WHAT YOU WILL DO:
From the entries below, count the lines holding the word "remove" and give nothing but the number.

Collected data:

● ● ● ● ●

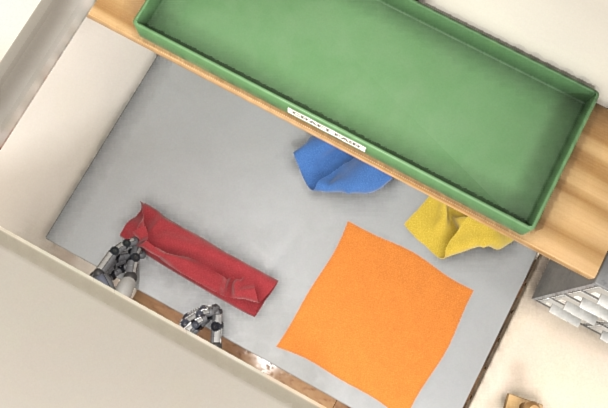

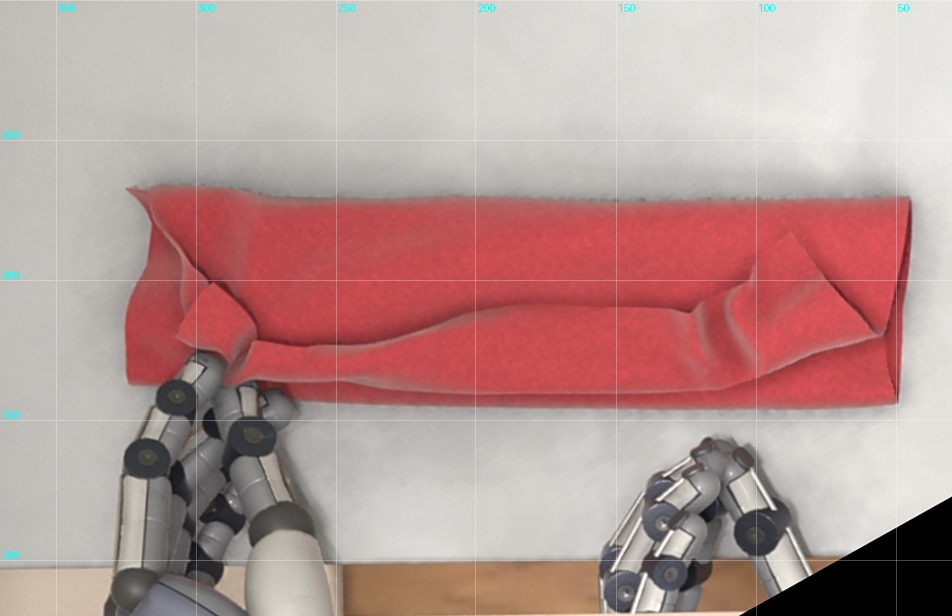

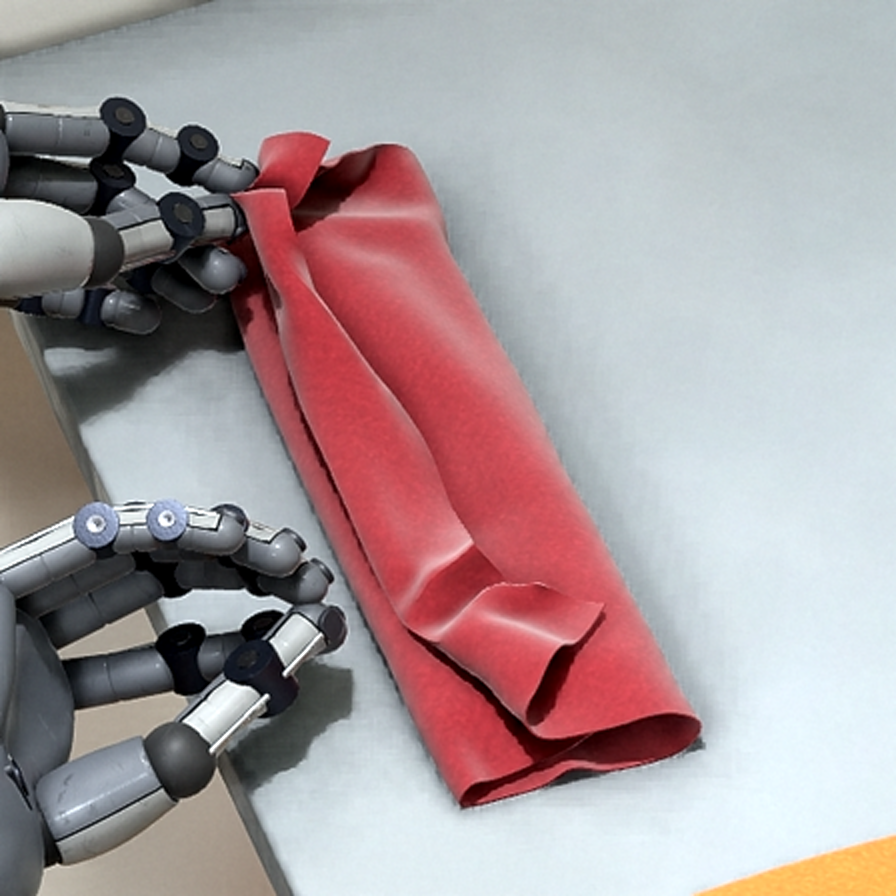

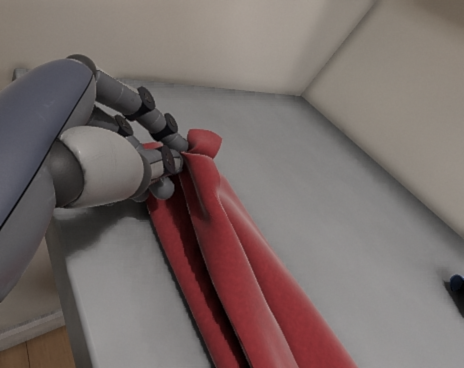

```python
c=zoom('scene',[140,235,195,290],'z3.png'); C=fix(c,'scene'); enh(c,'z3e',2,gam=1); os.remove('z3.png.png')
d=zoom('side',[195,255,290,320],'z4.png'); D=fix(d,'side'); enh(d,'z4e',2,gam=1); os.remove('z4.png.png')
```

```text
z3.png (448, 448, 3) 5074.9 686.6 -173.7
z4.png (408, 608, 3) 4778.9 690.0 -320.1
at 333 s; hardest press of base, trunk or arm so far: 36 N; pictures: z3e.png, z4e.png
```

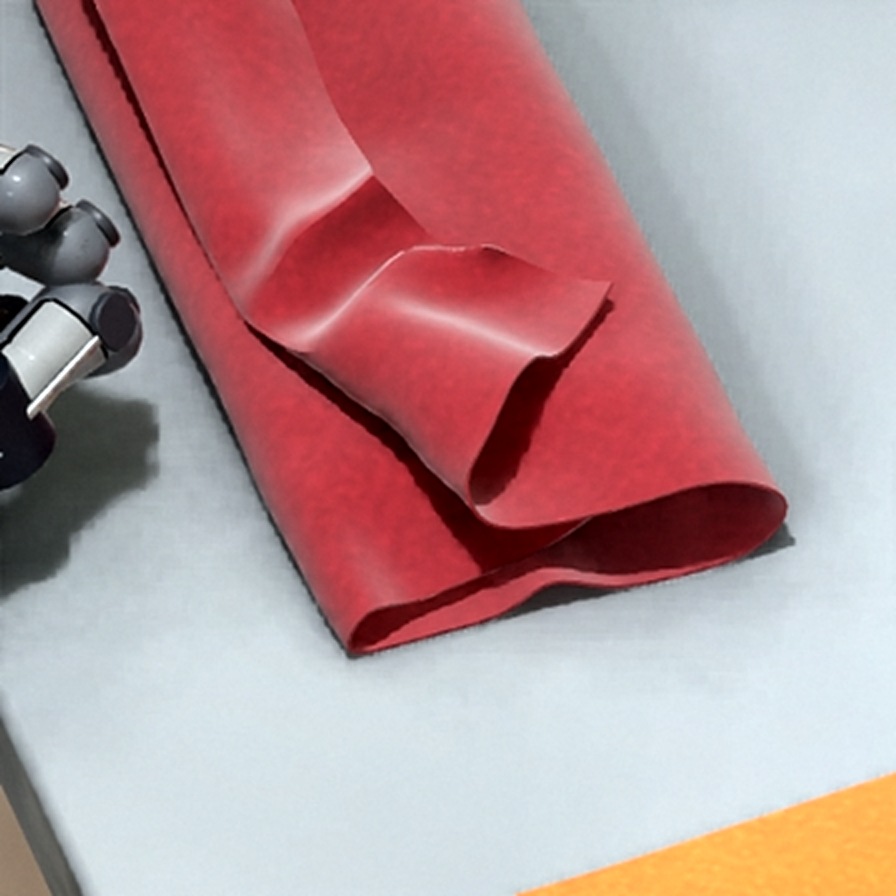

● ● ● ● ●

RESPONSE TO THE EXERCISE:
2